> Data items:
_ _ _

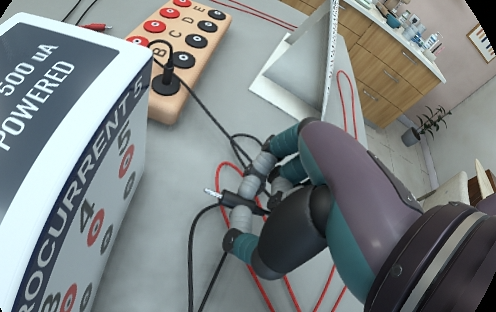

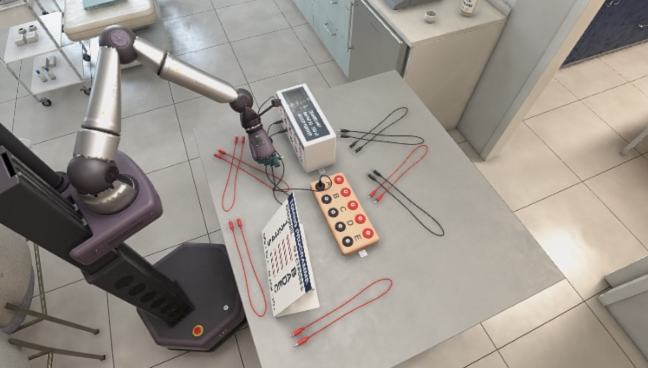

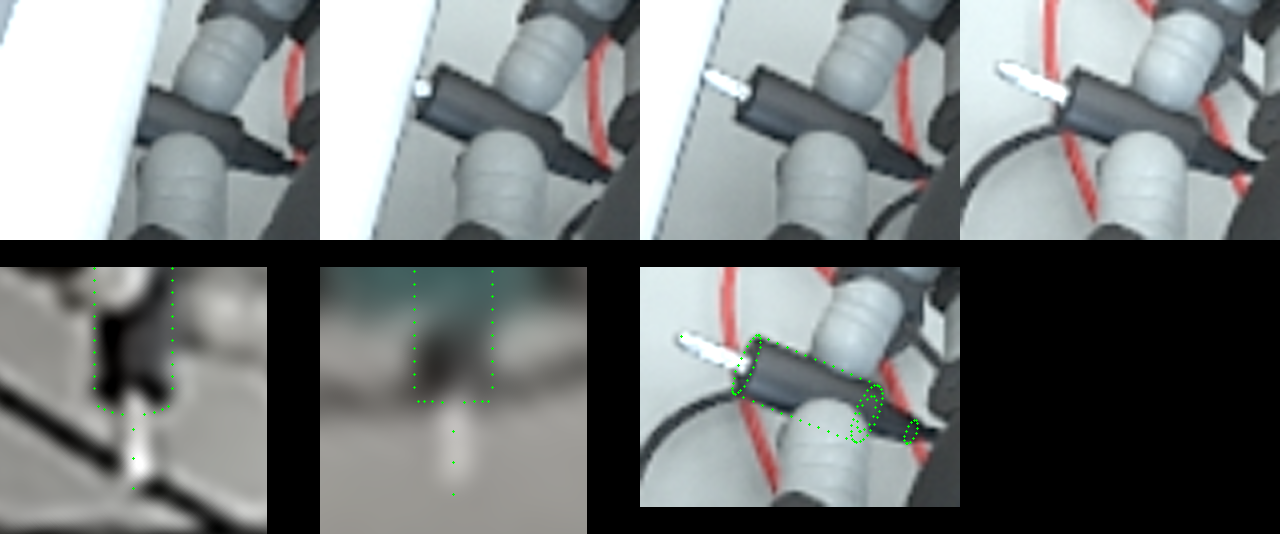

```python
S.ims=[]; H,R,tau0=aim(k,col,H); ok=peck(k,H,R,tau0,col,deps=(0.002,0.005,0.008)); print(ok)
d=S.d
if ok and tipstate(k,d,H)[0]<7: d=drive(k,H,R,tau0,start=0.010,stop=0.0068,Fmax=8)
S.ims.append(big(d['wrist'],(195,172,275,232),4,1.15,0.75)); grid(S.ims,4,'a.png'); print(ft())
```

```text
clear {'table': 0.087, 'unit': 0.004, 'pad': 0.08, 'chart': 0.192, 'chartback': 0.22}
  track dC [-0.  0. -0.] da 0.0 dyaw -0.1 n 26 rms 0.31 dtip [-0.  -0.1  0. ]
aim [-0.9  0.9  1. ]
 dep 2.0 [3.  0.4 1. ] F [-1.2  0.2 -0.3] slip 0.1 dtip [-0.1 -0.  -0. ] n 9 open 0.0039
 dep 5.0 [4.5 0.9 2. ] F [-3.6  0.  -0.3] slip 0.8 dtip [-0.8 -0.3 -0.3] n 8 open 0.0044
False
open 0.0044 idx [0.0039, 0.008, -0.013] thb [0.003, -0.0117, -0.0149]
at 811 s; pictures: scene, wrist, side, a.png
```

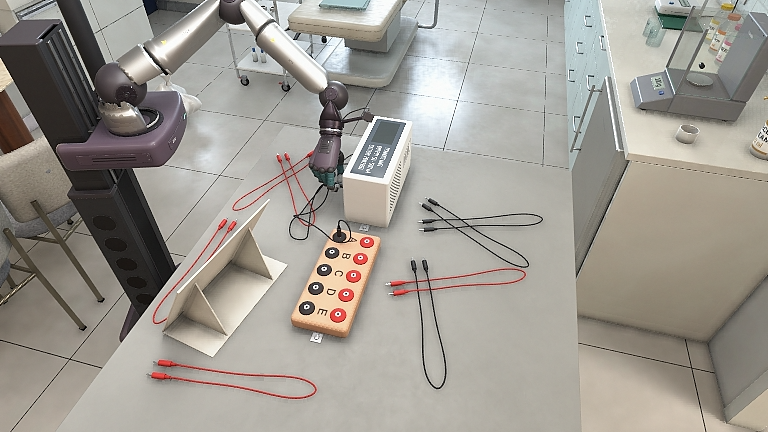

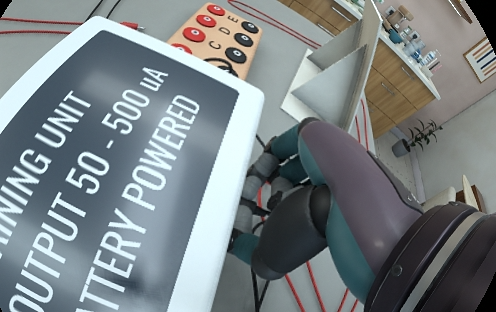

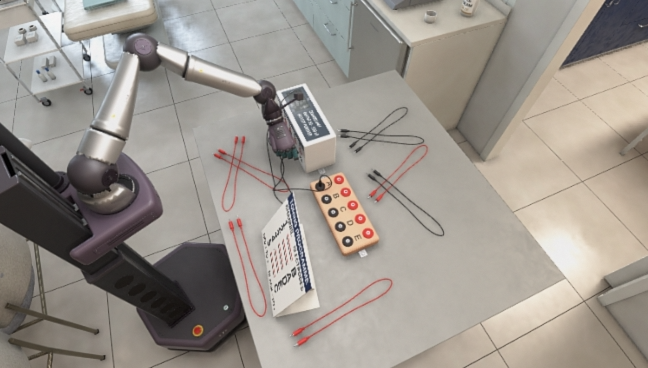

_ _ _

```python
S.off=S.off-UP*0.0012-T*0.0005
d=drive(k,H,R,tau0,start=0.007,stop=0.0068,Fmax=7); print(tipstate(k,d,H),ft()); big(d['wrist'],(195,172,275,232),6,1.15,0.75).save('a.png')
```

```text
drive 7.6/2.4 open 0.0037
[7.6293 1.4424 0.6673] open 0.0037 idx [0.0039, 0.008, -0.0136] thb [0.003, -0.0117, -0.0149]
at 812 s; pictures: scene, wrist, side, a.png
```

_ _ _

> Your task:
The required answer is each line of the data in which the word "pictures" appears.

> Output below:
at 811 s; pictures: scene, wrist, side, a.png
at 812 s; pictures: scene, wrist, side, a.png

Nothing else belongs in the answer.